Select dbms_utility.data_block_address_file (25165847) fno,
Dbms_utility.data_block_address_block (25165847) bkno from dual

What I get is the 23rd part of file 6,

View the extents allocation and check that the dump information matches the extents information.

SQL> select file_id, block_id, blocks from dba_extents where segment_name = 'idx _ test ';

File_id block_id Blocks
------------------------------
6 17 8

The values 6, 17, 8 are obtained. Here, 6 is the file number, 17 is the block number starting from the interval, and block 23 is in the range 17 + 8.
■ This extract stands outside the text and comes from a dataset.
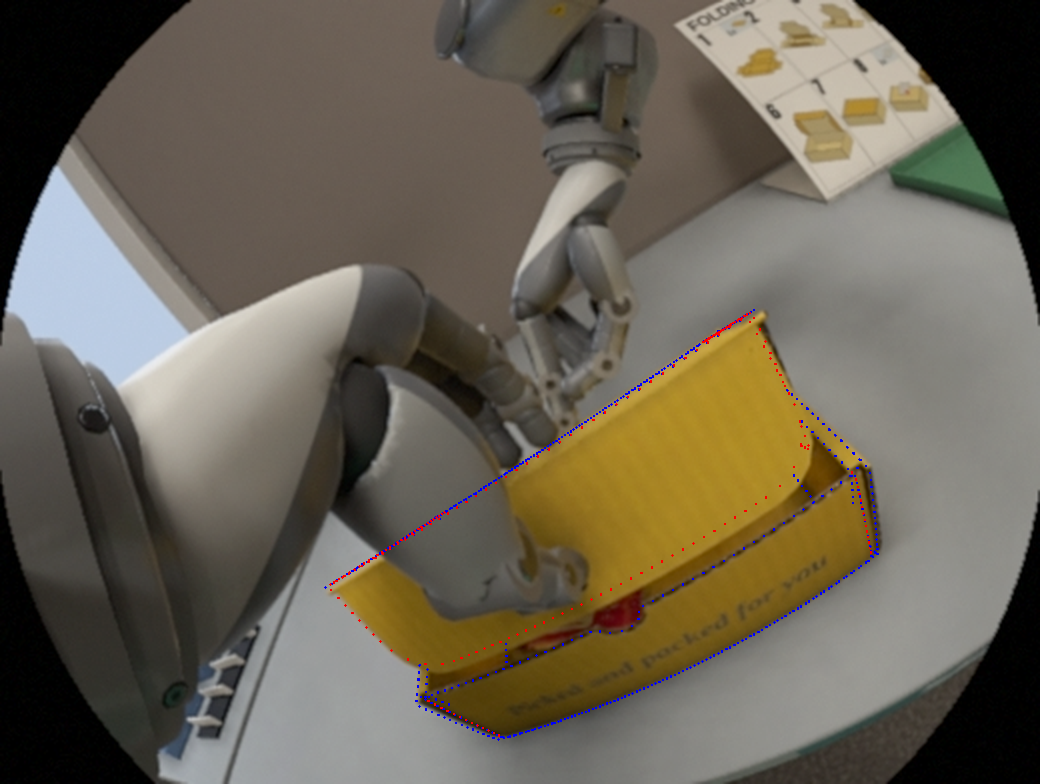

5. Dump the index data. Dump 23 of file 6 and alter system dump datafile 6 block 23

You can see the content of the index file:

Row #0 [1116] flag: ------, lock: 0, Len = 12
Col 0; Len 2; (2): C1 02
COL 1; Len 6; (6): 01 80 00 0C 00 00
Row #1 [1128] flag: ------, lock: 0, Len = 12
Col 0; Len 2; (2): C1 03
COL 1; Len 6; (6): 01 80 00 0C 00 01
Row #2 [1140] flag: ---- S-, lock: 2, Len = 12
Col 0; Len 2; (2): C1 04
COL 1; Len 6; (6): 01 80 00 0C 00 02
Row #3 [1152] flag: ---- S-, lock: 2, Len = 12 ...........

The first three rows are used as an example,

Row #0 row number.

The first column (ID in this example) of Col 0, Len 2 indicates that the length is 2, and (2) indicates that it occupies two bytes, c1 02 is the storage representation of the ID value (here the value is in hexadecimal notation of 1.
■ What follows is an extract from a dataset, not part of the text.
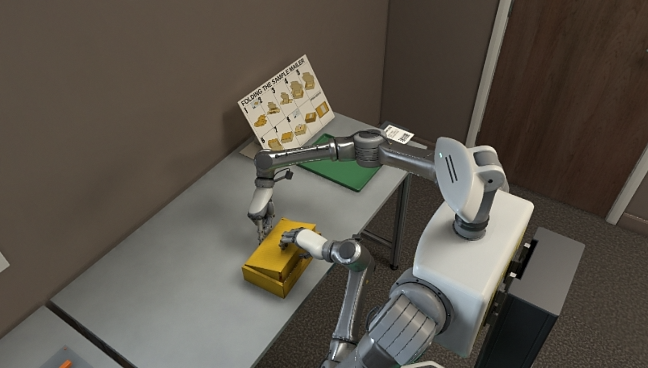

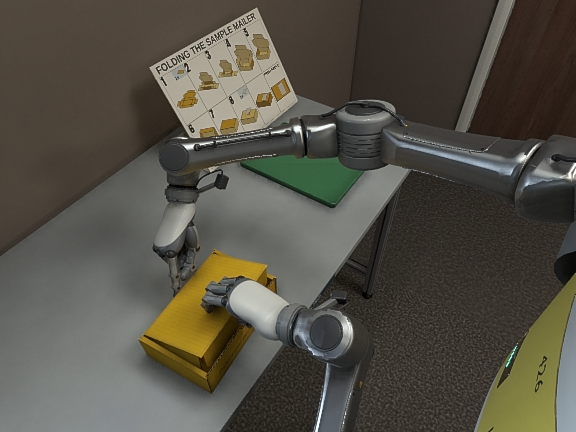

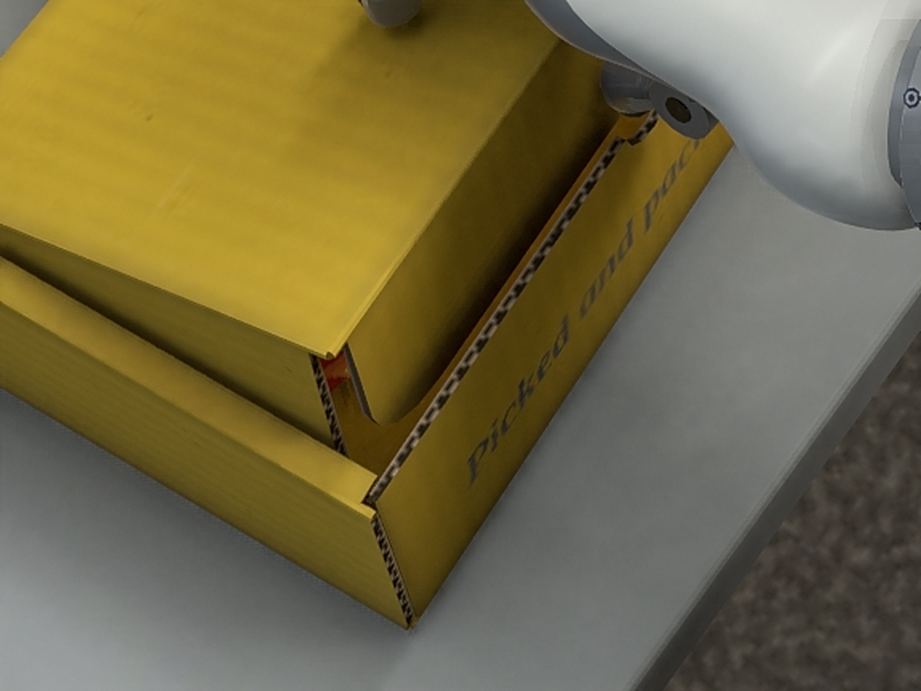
Select dump () from dual you can see = typ = 2 Len = 2: C1, 2 (0 omitted)

COL 1 is rowid, 01 80 00 0C 00 00 is a part of rowid, also hexadecimal ., first, convert it to a binary system, and then calculate the file number, block number, and row number based on the meaning of each digit.

01 80 00 0C 00 00 must first be converted to a binary system:

00000001 10000000 00000000 00001100 00000000 00000000

The first 10 digits 00000001 10 after the strings are concatenated to indicate the file number, = 6

Then the next 22-digit 000000 00000000 00001100 represents the block number = 12

The last 16 bits indicate the row number = 0

Verify that the rowid saved by the index is the same as the rowid information obtained from the test table.
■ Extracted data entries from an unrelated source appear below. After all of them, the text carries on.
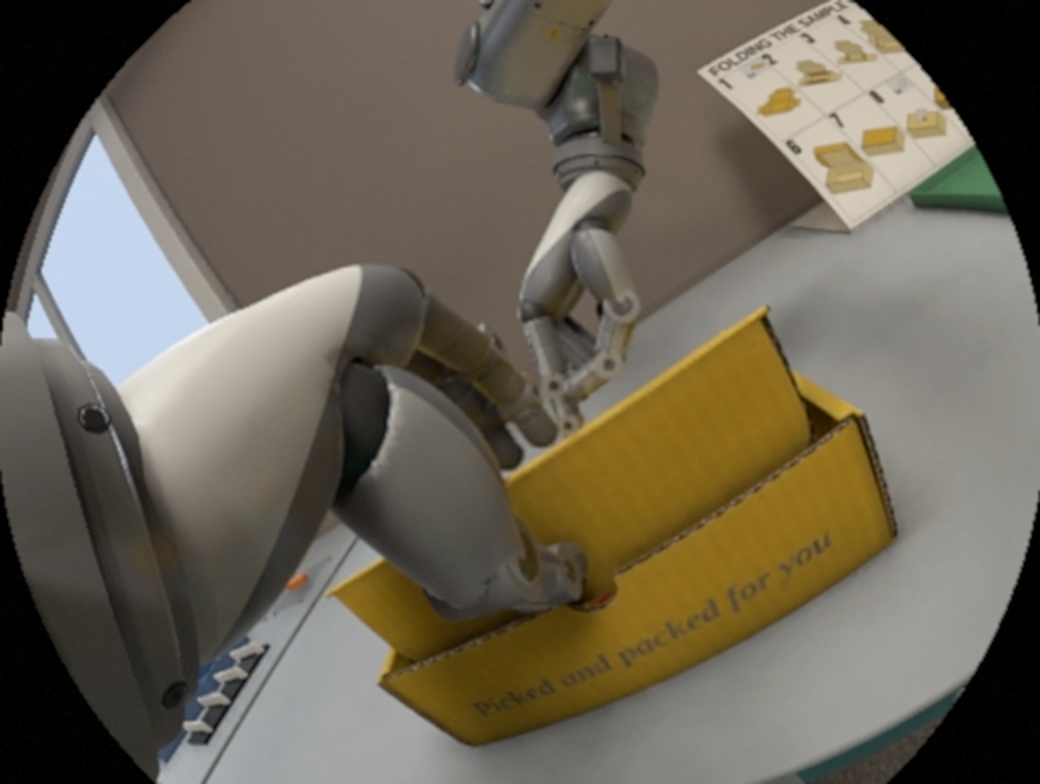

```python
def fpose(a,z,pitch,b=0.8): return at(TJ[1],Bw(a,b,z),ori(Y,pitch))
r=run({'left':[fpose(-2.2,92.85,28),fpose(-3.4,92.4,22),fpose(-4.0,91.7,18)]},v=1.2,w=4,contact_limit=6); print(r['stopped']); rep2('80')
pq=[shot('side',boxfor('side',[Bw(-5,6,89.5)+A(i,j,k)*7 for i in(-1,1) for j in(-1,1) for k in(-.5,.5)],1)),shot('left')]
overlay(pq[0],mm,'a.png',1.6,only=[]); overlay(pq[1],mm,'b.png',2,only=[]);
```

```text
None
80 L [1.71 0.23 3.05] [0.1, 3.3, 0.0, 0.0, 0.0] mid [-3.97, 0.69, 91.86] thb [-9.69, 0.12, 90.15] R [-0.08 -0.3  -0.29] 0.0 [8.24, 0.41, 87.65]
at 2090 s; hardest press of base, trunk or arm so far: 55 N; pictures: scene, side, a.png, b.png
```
SQL> select rowid, ID, dbms_rowid.rowid_relative_fno ('aaarpraagaaamaaa') fno,
2 dbms_rowid.rowid_block_number ('aaarpraagaaaaamaaa') bkno,
3 dbms_rowid.rowid_row_number ('aaarpraagaaaaamaaa') rno
4 From test where id = 1;

Rowid ID fno bkno rno
------------------------------------------------------------------------------------
Aaanp8aaeaaaagdaaa 1 6 12 0

The preceding SQL statement contains 12 0 rows in file 6, proving that the index contains a part of rowid.

Because the index stores the corresponding record rowid, The rowid changes after table move, and the index needs to be rebuilt.

Alter table test move; Alter index idx_test rebuild online; (if not online, the update operation will be blocked)

Create a primary key and unique limitation on the table. If no index is available for the corresponding column, Oracle automatically creates an index with the same name as the corresponding constraint.

When creating a composite index, it is best to put the columns with multiple duplicate values in front of the index, so that the index can be used when querying the columns in order.